You become a memory rather than a reality. You can’t be the person you are and you can’t be the person they remember. It’s a double bind.

“In the film I speak to a lady who came back from Massachusetts after three decades away. She felt that in her dealings with people when she came back to Ireland that they essentially were dismissing the previous 30 years of her life when she’d been away and she found that very difficult to deal with,” Kenna says.

“As she says herself, ‘That’s my life. It’s the one I’ve been living. They don’t recognize it. There’s no malice there but they tell you you’re back now just get on with things.’”

Read more: Migratory mourning – the emotional distress of Irish families split apart

To find participants to interview for "Coming Home," Kenna posted ads and he contacted various Irish societies. After that he traveled around the Irish emigrant centers, the sporting events and even the pubs.

The most shortsighted thing the Irish ever do is write our emigrants out of the picture, he discovered. As soon as they step on board an Aer Lingus flight and off the island they are lost to history. The door closes, the path runs out.

“I don’t think there’s any malice or bad intention behind it. The people left behind just decide to make the best of it and move on. The New Yorker writer Malcolm Gladwell visited Ireland in the eighties and he said, as an outsider looking in, that there was actually a massive hole or gap in our demographic that we don’t seem to see. I think we lose out over that because our diaspora is a huge resource that’s scattered across the world and I think we don’t utilize it.”

Nowadays we have Skype and WhatsApp and other ways to stay in contact with Ireland, but there’s still a profound disconnect that harms us all. “There is finally an Irish diaspora discussion that’s taking place in May in Dublin Castle and it’s being hosted by the Department of Foreign Affairs. I think we are all beginning to catch on and to nurture those ties at last,” Kenna feels.

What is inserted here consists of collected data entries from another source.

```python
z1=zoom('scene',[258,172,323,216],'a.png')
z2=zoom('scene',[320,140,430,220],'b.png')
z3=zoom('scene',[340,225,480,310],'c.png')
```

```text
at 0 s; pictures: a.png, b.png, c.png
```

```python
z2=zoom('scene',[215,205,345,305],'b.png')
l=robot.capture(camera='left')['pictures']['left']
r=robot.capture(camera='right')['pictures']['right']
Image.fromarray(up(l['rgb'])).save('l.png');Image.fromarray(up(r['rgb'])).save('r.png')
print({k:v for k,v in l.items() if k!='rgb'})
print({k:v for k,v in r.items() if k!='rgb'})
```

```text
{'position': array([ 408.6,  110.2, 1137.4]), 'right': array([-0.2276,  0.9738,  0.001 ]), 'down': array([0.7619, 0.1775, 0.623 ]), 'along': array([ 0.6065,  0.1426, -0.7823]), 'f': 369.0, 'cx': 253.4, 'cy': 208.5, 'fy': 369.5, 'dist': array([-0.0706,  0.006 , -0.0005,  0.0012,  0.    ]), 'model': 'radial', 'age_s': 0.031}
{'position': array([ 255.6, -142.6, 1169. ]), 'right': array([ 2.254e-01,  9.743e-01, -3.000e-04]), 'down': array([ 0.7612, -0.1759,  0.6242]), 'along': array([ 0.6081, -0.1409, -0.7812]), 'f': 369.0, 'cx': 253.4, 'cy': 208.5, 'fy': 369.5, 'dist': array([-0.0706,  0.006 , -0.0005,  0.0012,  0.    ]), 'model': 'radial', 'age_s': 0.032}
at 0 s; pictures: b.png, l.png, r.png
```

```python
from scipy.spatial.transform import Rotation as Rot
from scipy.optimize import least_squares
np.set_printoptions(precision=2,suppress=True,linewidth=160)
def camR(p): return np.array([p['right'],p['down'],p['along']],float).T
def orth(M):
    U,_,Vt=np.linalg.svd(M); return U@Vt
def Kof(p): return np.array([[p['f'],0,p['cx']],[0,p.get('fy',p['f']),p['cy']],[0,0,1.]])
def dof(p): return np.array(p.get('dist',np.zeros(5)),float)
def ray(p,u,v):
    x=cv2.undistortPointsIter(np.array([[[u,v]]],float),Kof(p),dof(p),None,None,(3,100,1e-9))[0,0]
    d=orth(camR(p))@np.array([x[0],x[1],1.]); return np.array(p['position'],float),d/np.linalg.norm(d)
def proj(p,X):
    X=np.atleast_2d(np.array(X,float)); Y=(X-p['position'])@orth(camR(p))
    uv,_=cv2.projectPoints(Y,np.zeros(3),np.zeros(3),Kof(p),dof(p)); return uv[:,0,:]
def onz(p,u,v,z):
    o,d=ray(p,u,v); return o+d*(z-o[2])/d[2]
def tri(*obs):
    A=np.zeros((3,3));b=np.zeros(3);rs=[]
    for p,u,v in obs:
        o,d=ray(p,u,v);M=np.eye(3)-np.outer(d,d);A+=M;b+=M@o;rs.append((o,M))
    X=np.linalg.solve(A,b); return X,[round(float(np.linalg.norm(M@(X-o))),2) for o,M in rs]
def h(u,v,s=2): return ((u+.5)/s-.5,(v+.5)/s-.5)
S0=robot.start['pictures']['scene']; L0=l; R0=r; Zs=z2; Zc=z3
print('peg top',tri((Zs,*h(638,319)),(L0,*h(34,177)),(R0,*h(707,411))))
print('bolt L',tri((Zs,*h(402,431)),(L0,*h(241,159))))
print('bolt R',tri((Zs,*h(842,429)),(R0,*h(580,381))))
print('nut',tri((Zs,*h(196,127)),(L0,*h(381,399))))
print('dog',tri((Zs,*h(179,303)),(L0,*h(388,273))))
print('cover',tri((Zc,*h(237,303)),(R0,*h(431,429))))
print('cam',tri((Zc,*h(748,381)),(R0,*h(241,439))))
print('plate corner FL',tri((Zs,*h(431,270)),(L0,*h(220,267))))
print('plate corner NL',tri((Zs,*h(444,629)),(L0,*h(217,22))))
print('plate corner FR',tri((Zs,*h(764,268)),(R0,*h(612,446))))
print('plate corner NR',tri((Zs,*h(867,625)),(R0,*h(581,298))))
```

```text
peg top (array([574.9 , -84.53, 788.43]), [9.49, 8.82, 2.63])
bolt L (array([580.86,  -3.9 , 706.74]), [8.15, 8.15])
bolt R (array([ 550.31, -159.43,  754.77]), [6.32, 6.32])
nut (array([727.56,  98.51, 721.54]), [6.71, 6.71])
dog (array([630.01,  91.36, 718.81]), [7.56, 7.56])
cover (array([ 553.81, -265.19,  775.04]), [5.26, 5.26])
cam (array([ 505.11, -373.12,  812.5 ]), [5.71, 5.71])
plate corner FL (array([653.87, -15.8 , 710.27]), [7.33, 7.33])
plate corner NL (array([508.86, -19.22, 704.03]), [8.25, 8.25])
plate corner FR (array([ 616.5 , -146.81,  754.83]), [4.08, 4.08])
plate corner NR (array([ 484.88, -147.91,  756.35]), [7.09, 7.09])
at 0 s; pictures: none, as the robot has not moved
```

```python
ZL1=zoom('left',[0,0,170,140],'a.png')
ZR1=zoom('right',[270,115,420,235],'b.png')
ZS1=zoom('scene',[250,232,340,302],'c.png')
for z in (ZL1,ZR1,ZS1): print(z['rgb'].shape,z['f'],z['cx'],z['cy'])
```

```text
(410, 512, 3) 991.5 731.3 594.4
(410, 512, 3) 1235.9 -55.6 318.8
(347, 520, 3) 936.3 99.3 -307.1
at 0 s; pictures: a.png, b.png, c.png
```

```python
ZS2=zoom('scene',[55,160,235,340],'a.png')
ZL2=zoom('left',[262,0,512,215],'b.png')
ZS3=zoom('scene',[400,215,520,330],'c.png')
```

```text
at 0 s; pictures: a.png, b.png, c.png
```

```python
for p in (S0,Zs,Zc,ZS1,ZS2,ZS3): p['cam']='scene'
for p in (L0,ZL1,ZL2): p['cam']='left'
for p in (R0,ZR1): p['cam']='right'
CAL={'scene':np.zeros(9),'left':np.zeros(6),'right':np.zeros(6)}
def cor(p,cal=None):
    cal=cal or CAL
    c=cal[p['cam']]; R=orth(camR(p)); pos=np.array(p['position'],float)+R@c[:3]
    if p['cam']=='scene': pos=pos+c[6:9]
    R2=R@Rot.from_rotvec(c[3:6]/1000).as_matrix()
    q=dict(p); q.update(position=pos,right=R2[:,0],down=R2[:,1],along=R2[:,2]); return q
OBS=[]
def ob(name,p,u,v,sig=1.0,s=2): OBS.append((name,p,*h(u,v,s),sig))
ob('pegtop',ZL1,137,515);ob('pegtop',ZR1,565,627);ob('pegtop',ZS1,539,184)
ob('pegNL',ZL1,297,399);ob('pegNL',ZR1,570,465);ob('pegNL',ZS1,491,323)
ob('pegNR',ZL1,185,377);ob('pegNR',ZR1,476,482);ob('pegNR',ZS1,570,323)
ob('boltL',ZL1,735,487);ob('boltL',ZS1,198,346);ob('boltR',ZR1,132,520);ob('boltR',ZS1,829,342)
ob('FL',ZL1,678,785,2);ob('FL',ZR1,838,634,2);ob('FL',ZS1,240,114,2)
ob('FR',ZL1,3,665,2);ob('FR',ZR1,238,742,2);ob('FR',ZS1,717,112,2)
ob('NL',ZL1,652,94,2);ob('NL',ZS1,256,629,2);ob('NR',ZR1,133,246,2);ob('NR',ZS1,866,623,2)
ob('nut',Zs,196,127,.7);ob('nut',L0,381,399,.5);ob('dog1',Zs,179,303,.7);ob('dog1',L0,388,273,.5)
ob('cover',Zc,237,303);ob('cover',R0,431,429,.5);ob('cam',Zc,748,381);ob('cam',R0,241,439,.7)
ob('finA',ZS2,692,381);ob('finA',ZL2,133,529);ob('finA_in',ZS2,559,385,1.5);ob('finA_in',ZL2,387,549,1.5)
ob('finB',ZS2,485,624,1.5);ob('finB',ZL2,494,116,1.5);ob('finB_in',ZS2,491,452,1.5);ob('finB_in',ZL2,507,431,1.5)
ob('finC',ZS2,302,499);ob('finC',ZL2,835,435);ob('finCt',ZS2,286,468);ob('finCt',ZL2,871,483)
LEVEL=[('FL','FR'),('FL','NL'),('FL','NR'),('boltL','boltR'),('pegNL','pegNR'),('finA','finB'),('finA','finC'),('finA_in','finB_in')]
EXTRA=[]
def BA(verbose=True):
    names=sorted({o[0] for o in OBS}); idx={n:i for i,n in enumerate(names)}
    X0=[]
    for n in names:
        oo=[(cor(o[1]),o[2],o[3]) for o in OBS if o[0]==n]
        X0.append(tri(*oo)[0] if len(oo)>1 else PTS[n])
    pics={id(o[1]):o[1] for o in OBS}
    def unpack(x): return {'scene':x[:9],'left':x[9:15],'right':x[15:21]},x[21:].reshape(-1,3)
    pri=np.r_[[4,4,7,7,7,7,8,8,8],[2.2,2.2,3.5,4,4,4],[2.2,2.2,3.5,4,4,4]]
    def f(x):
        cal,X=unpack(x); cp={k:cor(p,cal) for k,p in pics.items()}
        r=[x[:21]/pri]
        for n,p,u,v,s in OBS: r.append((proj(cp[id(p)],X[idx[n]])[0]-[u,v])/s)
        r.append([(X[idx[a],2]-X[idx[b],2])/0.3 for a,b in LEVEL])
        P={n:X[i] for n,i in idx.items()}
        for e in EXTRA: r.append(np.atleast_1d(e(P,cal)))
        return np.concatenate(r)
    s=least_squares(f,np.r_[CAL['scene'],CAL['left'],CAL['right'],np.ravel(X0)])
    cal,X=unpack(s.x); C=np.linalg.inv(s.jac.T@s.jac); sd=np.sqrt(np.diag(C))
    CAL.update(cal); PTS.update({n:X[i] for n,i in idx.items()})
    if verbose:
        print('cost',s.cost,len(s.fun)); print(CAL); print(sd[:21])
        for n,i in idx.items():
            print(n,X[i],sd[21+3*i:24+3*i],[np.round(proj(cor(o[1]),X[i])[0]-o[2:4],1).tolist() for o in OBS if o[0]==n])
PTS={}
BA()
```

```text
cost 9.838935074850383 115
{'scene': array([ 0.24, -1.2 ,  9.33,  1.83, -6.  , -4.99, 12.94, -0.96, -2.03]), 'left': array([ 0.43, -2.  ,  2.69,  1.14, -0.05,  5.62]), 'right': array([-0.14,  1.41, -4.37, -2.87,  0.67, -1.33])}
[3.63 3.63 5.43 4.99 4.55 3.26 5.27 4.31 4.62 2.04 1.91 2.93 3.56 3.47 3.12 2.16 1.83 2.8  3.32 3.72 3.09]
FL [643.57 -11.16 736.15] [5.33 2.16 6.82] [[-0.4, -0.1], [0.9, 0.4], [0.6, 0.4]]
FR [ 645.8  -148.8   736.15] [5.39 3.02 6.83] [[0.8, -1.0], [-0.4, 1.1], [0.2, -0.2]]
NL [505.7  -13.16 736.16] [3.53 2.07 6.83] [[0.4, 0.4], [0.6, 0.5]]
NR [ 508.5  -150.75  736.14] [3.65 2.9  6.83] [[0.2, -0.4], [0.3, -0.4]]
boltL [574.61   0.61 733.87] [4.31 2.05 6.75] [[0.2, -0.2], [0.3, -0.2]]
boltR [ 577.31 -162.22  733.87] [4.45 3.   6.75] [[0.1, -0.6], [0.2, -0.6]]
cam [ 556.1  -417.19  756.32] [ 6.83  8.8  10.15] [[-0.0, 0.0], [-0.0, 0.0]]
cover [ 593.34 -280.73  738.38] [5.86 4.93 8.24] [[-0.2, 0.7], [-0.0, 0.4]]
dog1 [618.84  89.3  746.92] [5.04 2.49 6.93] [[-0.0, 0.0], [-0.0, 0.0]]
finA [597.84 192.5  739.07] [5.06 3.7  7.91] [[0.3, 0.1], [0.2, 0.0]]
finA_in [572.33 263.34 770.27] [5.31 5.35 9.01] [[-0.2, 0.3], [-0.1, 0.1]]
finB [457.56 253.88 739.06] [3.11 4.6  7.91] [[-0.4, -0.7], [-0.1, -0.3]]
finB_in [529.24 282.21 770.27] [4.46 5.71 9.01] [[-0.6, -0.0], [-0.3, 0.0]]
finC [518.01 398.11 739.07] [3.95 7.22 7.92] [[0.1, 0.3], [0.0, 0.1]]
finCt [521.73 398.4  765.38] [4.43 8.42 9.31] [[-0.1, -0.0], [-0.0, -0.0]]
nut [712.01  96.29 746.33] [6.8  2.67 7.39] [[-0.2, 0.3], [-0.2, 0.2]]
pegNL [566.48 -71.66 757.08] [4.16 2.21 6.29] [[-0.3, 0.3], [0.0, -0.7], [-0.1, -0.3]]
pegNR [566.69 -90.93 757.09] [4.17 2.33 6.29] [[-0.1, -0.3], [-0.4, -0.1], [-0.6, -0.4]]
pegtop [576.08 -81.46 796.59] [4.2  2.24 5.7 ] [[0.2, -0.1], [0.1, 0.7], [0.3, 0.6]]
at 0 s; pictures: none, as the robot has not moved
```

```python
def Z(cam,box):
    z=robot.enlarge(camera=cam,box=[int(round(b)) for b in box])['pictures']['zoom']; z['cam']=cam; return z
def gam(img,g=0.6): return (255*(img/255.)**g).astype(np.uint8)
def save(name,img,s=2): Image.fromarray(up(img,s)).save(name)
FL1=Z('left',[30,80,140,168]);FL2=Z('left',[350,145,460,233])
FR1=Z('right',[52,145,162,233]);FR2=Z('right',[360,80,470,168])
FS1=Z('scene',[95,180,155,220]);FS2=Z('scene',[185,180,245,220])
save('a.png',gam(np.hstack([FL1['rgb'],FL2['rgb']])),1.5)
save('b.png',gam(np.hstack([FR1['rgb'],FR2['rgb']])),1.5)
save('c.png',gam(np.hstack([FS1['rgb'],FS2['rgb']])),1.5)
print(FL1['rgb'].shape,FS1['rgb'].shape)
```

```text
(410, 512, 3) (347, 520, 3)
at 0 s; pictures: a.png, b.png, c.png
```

One returning Irish couple that Kenna interviews in his new film are in their mid-seventies. When Jimmy Hayes met Mary Lloyd they were teenagers in Ireland and they dated until a misunderstanding drove them apart. Both then married other people and lived long happy lives away from each other until their respective partners died.

Jimmy Hayes and Mary Lloyd, reunited after 54 years apart, moved back to Ireland together from the U.K.

Jimmy Hayes and Mary Lloyd, reunited after 54 years apart, moved back to Ireland together from the U.K.

When they met up again after a 54-year hiatus, any anxiety they had about how the years would have changed them melted away, especially after they visited their old haunts in Ireland, where they have since retired together, back to the same town where they once went walking together in the 1950s.

“Life is too short, why not be happy,” she says.

Jimmy and Mary’s experience reminded Kenna that he didn’t have a clue how big of a deal it is to leave Ireland and move away and start over. “It’s a massive challenge. I learned that when people come back they find the time they spent away often doesn’t get the recognition it deserves too,” he said.

In fact it’s almost as if a parallel universe opens up on both sides, he adds. Those who leave wonder what would have happened if they’d stayed, and those who stay wonder the same. And that’s a tough one because those questions stay with you throughout your whole life.

What are the things that Kenna discovered emigrants miss the most? “They talk about being among their own. There’s a sense of belonging, comfort and peace that can put a person at ease. It’s very easy to overlook or underestimate how powerful that can be,” he offers.

“Something as simple as a shared sense of humor and the having the craic. There are a hundred little things that can happen in a given day here that all add up to a feeling of belonging.”

Kenna says he wants people to see the film and discuss what people say in it.

“If you’ve gone away and are thinking of coming back I think it would be a really helpful tool. Also people who know in their hearts they will not be coming back might find it helpful too,” he says.

“I want everyone to see the experiences that Irish people actually have and to discuss the sheer range of them to see if we can find more fulfilling ways to leave and come back. It’s time we finally did.”